Na skutek niespodziewanej przesyłki bohatera nawiedzą wspomnienia sprzed lat. Pozna szczegóły działania Chłopaków, z czasów, kiedy Rzeźnik nie był jeszcze przywódcą grupy. Jak pewnie się domyślacie, nie był on ani o jotę mniej psychopatycznym gagatkiem. To właśnie wtedy w jego głowie zaczęły kiełkować niepokojące plany, z którymi Hugh nie mógł się zgodzić. Ekstremalne pomysły nie biorą się z niczego, ale powoli rosną na podatnym gruncie smutku i nienawiści.

Droga Becky eksploatuje najciekawszy aspekt życia Rzeźnika, który zawsze wyróżniał się na tle ogólnej beznadziei i ekskrementów – jego małżeństwo. Jak tragicznie zostało zakończone, wszyscy wiemy, ale w końcu otrzymujemy nieco więcej przebitek z najlepszego czasu jego życia. Billy i Becky byli po prostu uroczą parką, która epatowała swoją miłością w każdej najzwyklejszej życiowej sytuacji. Lektura chwyta więc za serce podwójnie, bo z jednej strony cieszyłam się, czytając o tak pozytywnej dwójce, ale z drugiej wiedziałam, że to szczęście potrwa krótko.

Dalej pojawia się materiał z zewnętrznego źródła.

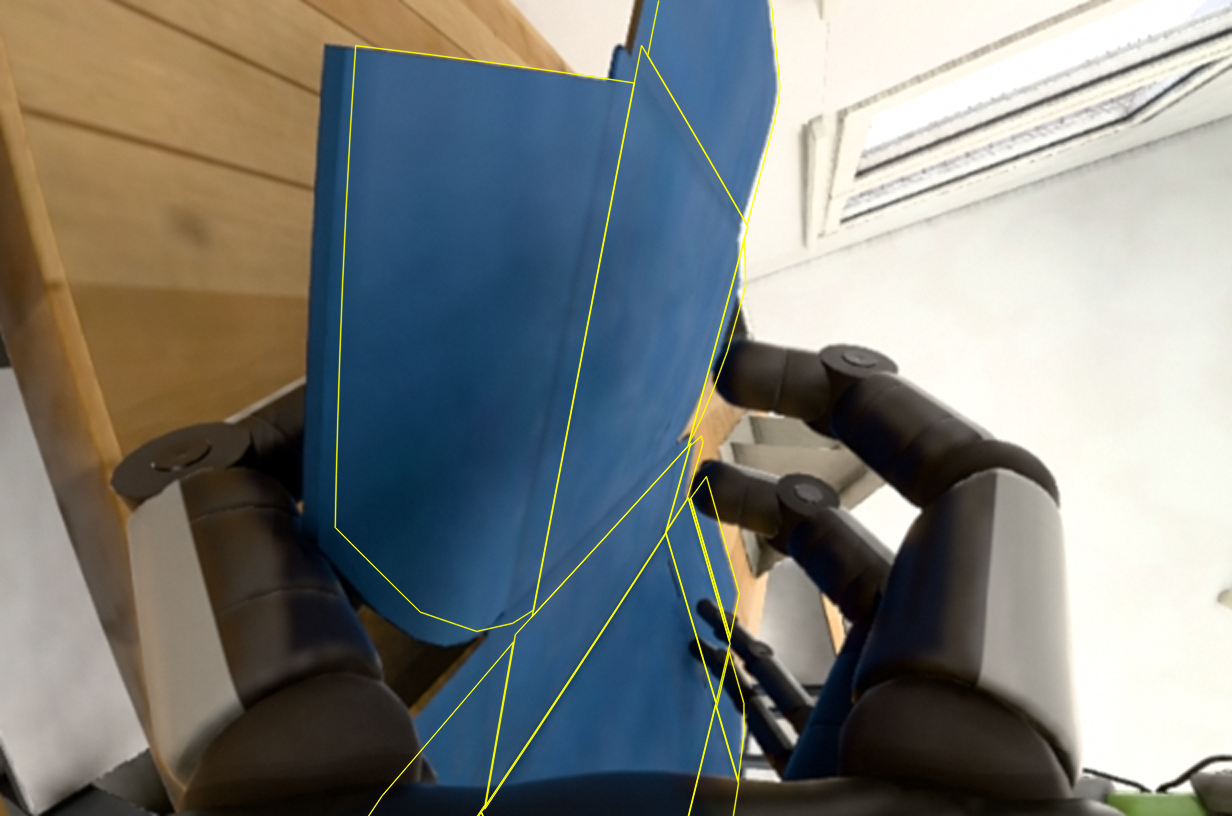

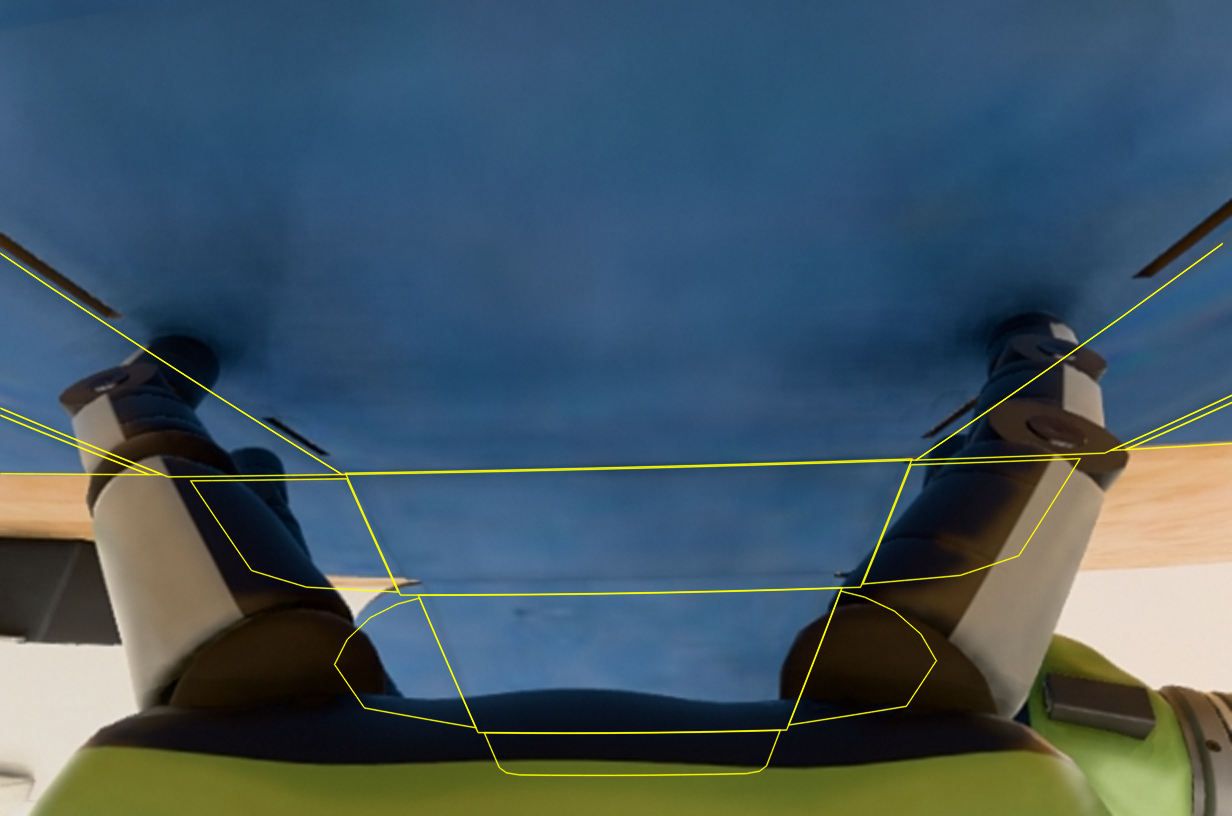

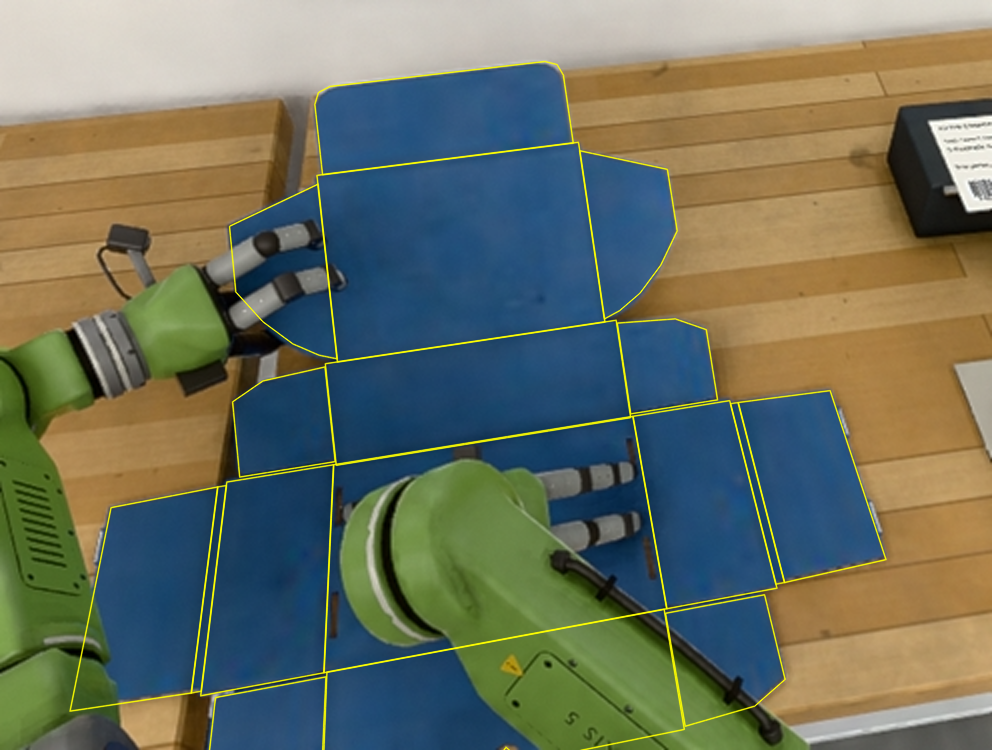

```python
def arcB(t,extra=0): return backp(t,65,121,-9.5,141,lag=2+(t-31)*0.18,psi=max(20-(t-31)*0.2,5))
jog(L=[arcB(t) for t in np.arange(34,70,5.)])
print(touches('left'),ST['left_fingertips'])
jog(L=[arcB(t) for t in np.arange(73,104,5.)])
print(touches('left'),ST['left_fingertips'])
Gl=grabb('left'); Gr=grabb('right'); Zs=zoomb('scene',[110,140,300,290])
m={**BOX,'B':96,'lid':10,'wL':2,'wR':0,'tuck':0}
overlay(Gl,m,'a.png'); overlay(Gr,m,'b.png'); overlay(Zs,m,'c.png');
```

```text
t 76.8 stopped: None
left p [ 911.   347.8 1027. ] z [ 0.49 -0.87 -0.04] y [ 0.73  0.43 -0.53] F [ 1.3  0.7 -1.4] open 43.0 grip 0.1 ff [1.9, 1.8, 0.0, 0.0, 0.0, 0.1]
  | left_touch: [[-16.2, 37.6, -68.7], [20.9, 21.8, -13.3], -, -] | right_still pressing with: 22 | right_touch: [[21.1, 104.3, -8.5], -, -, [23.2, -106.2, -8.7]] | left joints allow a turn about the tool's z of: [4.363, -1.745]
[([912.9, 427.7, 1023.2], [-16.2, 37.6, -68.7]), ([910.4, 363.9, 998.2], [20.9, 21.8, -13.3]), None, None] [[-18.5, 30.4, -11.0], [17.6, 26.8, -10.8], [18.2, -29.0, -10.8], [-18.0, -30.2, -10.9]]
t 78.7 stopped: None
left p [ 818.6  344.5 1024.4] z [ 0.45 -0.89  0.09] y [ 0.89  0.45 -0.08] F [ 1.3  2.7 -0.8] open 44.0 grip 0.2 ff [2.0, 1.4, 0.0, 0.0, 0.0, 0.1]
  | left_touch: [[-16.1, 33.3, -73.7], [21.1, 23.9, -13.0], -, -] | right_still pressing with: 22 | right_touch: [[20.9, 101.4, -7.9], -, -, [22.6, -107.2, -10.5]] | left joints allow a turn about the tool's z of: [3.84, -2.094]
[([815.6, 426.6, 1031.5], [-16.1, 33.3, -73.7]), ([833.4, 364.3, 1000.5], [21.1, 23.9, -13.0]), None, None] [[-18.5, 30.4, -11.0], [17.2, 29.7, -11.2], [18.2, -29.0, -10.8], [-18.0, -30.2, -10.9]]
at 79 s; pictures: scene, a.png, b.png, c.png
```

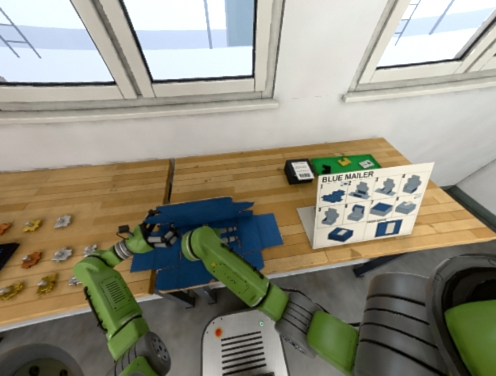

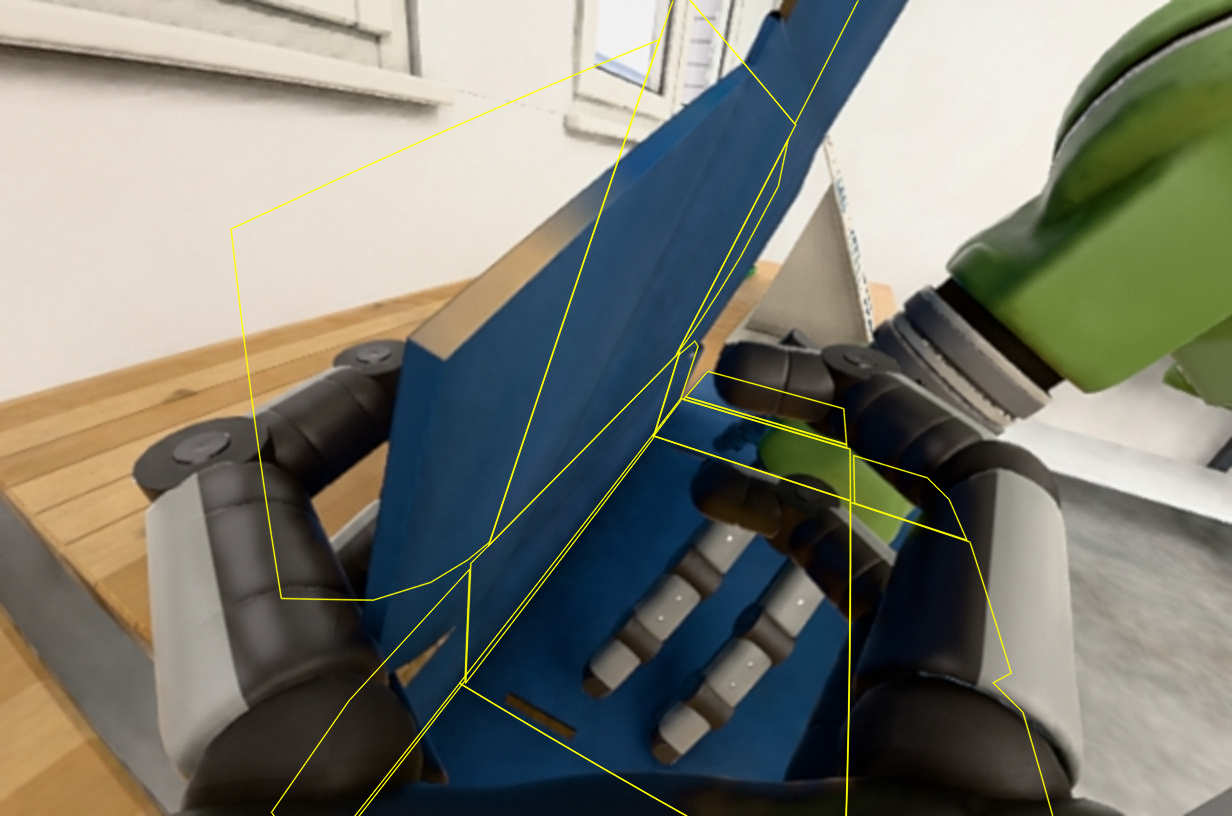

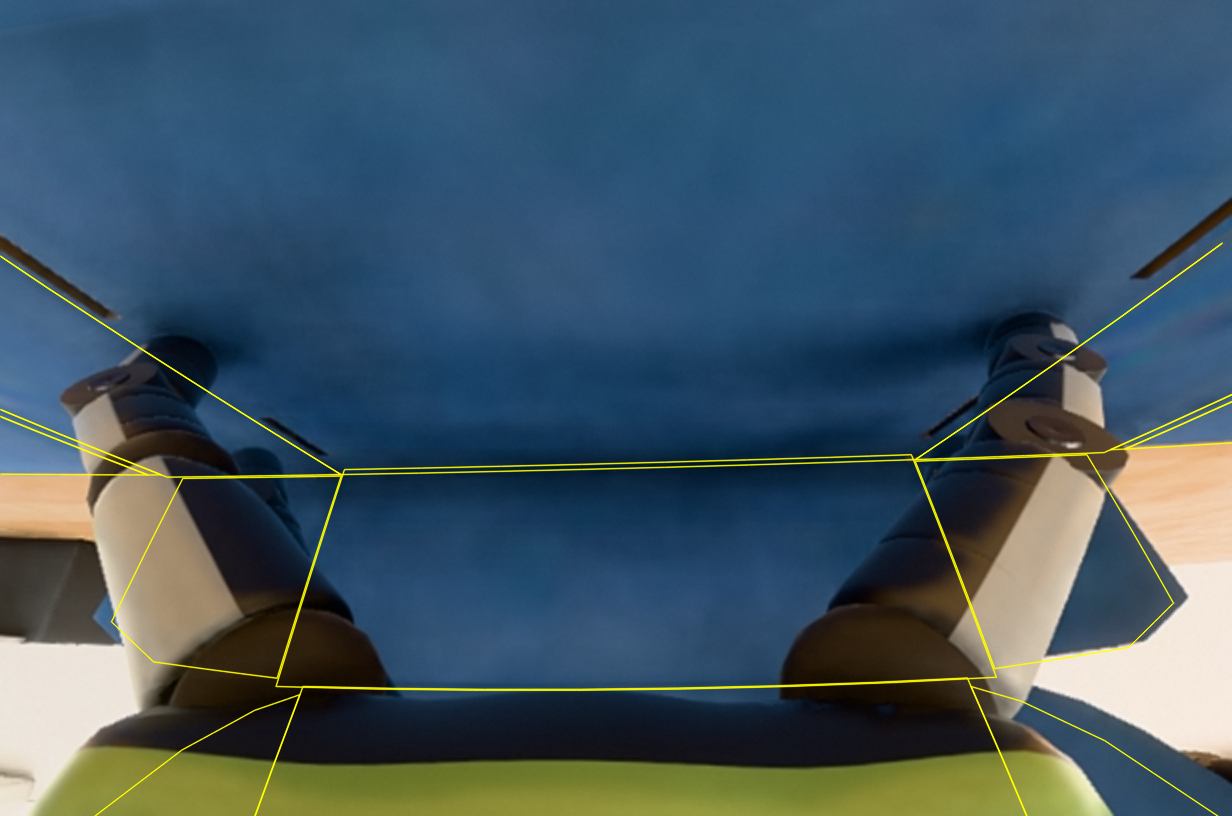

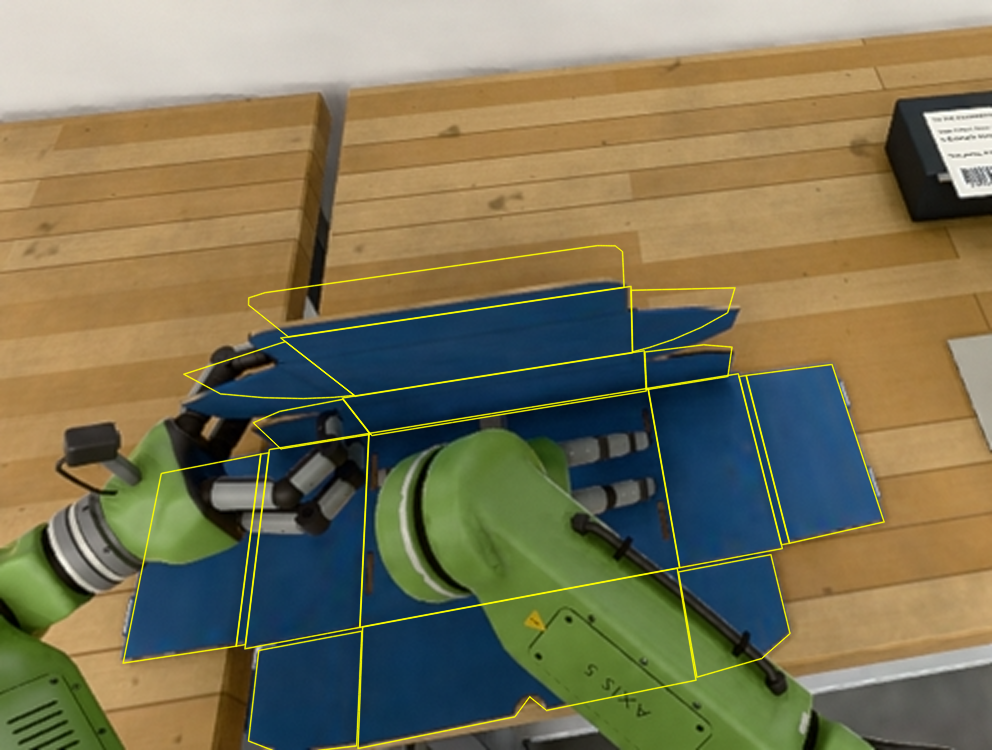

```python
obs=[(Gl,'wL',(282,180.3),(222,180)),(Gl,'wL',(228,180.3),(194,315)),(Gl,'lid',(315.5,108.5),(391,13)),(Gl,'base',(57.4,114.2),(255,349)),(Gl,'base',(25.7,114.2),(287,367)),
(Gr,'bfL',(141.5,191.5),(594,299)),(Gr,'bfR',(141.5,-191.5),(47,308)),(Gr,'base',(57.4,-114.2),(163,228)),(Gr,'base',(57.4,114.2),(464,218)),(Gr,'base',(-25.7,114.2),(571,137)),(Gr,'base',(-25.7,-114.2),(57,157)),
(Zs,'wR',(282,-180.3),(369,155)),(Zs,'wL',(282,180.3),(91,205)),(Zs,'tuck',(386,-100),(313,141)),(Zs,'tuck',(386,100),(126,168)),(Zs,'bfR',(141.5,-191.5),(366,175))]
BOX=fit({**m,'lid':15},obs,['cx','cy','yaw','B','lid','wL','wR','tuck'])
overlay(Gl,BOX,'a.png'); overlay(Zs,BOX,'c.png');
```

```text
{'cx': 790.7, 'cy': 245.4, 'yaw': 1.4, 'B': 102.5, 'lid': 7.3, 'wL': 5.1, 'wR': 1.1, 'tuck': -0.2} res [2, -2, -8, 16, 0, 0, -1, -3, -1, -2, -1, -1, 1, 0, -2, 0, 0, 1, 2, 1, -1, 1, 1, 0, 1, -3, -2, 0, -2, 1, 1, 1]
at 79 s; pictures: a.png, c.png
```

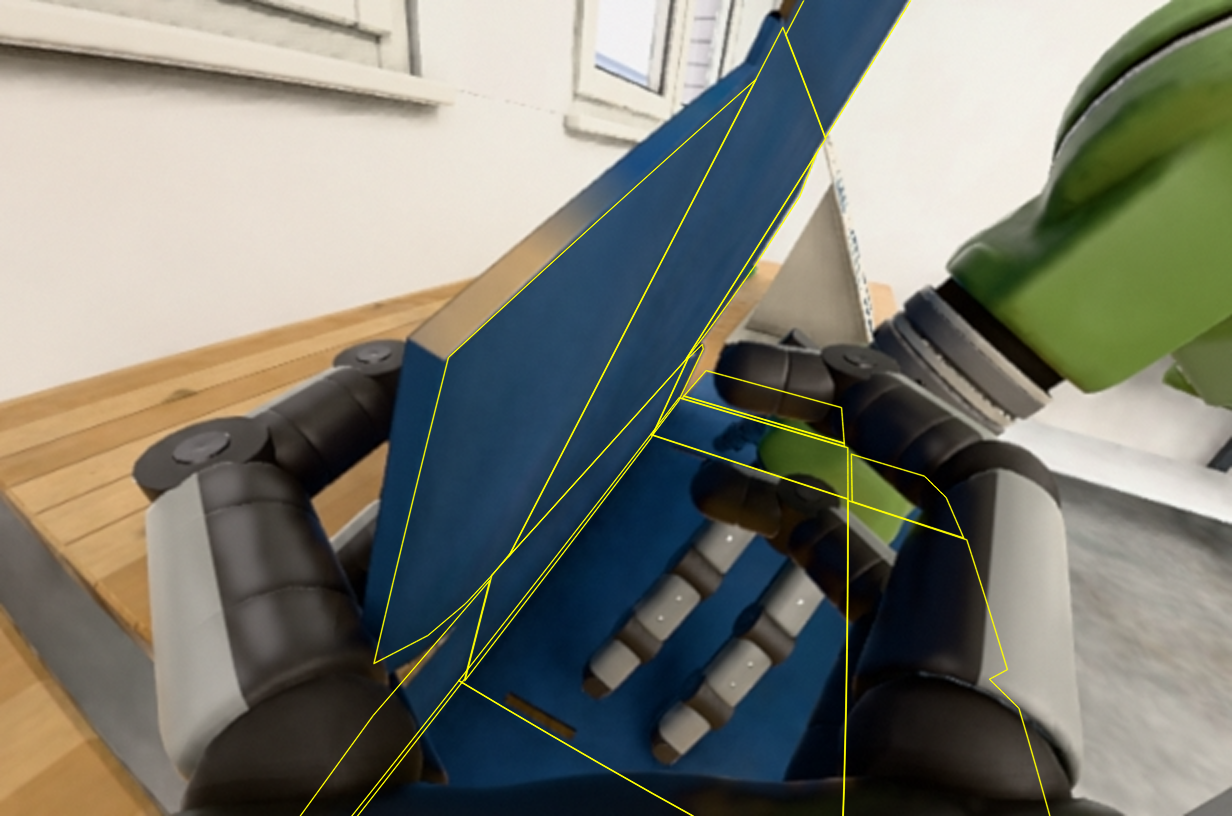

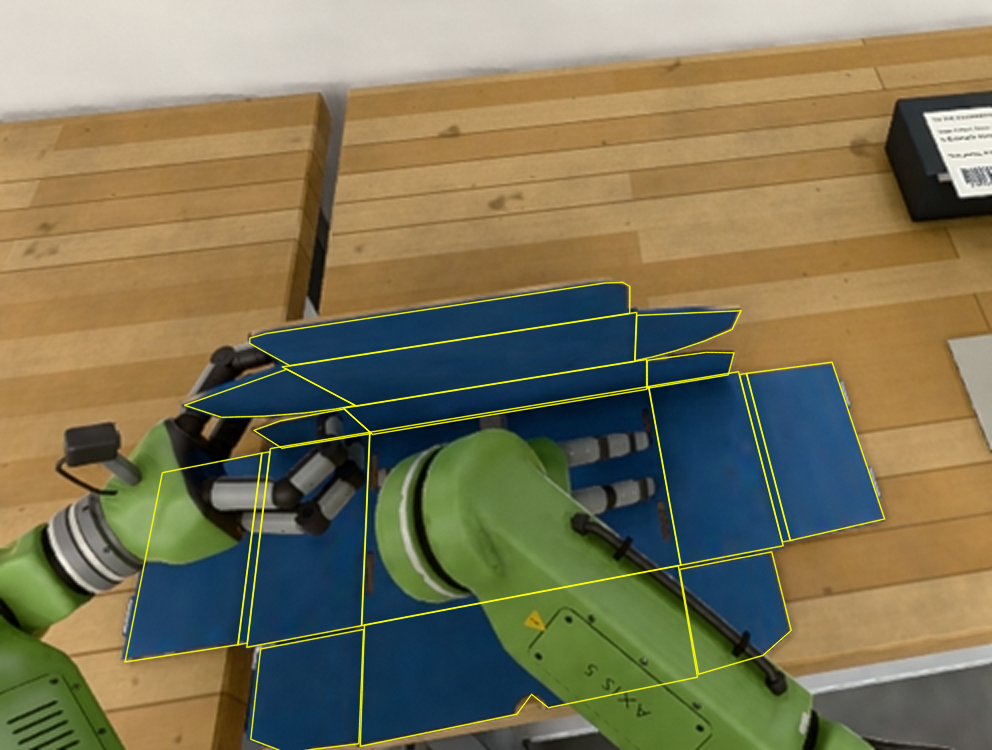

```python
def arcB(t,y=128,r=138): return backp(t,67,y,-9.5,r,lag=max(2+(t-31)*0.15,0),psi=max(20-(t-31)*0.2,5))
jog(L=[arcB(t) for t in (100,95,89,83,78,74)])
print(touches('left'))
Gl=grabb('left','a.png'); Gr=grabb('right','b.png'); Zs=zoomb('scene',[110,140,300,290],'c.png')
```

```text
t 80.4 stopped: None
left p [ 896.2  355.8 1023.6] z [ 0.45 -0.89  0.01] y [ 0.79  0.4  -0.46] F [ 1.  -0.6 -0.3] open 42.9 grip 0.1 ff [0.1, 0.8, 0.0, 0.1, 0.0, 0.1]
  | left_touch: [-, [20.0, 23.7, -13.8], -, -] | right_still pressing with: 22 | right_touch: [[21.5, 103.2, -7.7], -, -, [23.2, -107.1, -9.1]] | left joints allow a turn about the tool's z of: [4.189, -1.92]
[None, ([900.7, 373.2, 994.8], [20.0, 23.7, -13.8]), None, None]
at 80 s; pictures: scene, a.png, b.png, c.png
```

Znowu Ennis bawi się emocjami czytelnika, ale robi to dojrzalej niż zazwyczaj. Nie przykrywa uczuć męskich postaci przerysowanymi maczo pozami. Rzeźnik jest szczęśliwy i wprost wyraża swoją miłość, a nie ucieka się do pompatycznych monologów. Później również ma sporo wątpliwości co do swojego postępowania i jest wewnętrznie skonfliktowany. Po zapoznaniu się z Chłopakami, Kaznodzieją i Hitmanem niektóre manieryzmy i utarte schematy Gartha mnie męczyły, a tym razem omal ich nie zauważałam. Z pewnym sentymentem wróciłam do tego uniwersum i ze zdumieniem odkryłam, że czuję się w nim nawet lepiej, niż to pamiętam.

Czy ten album ma jakiekolwiek wady?

Jedyna rzecz, która mi zgrzytała to rysunki. Ze sporym zdumieniem odkryłam, że postaci postarzały się o ponad 10 lat. To całkiem sporo, a różnice w ich wyglądzie nie były spektakularne. Nie da się jednak ukryć, że nikt nie sięga po Chłopaków dla ich walorów artystycznych. Chciałam wrócić do tego świata i zrobiłam to nie bez obaw. Takie dodawanie czegoś do zamkniętej opowieści zawsze jest obarczone ryzykiem, ale warto było je podjąć. Jeśli lubicie serie, to śmiało sięgnijcie po album.

Chłopaki – Droga Becky

Scenariusz: Garth Ennis
Rysunki: Russ Braun
Tłumaczenie: Arkadiusz Czerwiński
Format:170×260 mm
Liczba stron: 200
Oprawa:miękka
Papier:kredowy
Druk:kolor
Cena okładkowa: 79,99 zł

Recenzowała: M. Chudziak (Blue Bird)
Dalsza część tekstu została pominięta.